雪衣没有试图阻拦,她目送镜流离开,胸口起伏明显,显然内心的波澜远比表面上看起来剧烈。
这件事已经超出了她作为判官能够独自处理的范畴,消息本身的重量,远远超过了镜流一个人的去留。
“此事我需要上报将军和十王司。”
雪衣转过身来,面对众人,瞳孔里是前所未有的凝重。
她声音压得很低,但语气严肃不减:“临渊,还有星穹列车的各位,还请你们保守这个秘密,等待将军定夺。在将军做出决断之前,此事绝不可外传!”
“你放心吧,我们列车组口风最严了,绝不会乱说!”
三月七听到这么大的事,早就慌得不行。她粉蓝色的眼睛四处乱瞟,先是看了看星,又看了看丹恒,最后落在临渊身上,眼睛里写满了“快救救场”的求救信号。

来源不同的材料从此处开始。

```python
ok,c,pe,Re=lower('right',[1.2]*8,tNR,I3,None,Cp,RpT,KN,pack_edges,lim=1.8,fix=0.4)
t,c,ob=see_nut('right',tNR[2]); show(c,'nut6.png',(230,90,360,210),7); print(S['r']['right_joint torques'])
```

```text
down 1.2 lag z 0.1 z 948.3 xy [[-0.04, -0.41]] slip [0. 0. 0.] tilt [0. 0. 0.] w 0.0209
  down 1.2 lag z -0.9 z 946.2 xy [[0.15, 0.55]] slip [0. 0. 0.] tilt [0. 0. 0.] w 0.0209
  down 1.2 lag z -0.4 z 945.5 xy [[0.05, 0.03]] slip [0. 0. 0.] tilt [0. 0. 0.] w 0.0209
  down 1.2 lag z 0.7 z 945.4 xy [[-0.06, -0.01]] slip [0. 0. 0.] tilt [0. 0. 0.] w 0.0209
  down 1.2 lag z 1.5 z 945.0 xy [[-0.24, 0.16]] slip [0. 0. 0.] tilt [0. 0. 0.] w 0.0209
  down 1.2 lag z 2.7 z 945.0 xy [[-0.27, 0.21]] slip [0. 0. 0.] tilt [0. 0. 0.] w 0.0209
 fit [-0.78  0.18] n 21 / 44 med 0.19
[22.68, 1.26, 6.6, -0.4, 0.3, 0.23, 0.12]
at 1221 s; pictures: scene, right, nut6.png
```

临渊还没来得及开口回应三月七,旁边就响起一个欢快的声音。
“啊哈哈,今天天气不错呀。”
青雀站在一旁,脸上挂着灿烂的笑容,语气轻快得像在聊家常:“我刚才好像做了一个梦,梦里有人说了些什么来着?哎呀,醒来全忘了!全忘了!你们说奇不奇怪?我这个记性真是越来越差了。”
雪衣的目光转向她,语气平静但不容置疑:“卜者,把这件事埋在肚子里。”
青雀立刻挺直腰板,右手举到太阳穴旁边,做了一个标准的发誓手势,脸上表情无比真诚:“您放心!我青雀守口如瓶!就算有人拿帝垣琼玉的牌逼我,我也一个字都不会说!”
雪衣没有再说什么,朝临渊微微点了点头,脚步匆匆地离开,很快消失在众人视线里。
白露斜了青雀一眼:“还说你没听到?”
青雀的表情瞬间垮下来,嘿嘿笑了两声,挠了挠后脑勺:“诶嘿嘿,这天大的事,也有太卜她老人家顶着。我就是个小龙套,哪能掺和进这种事儿里面呀,你们说是吧?”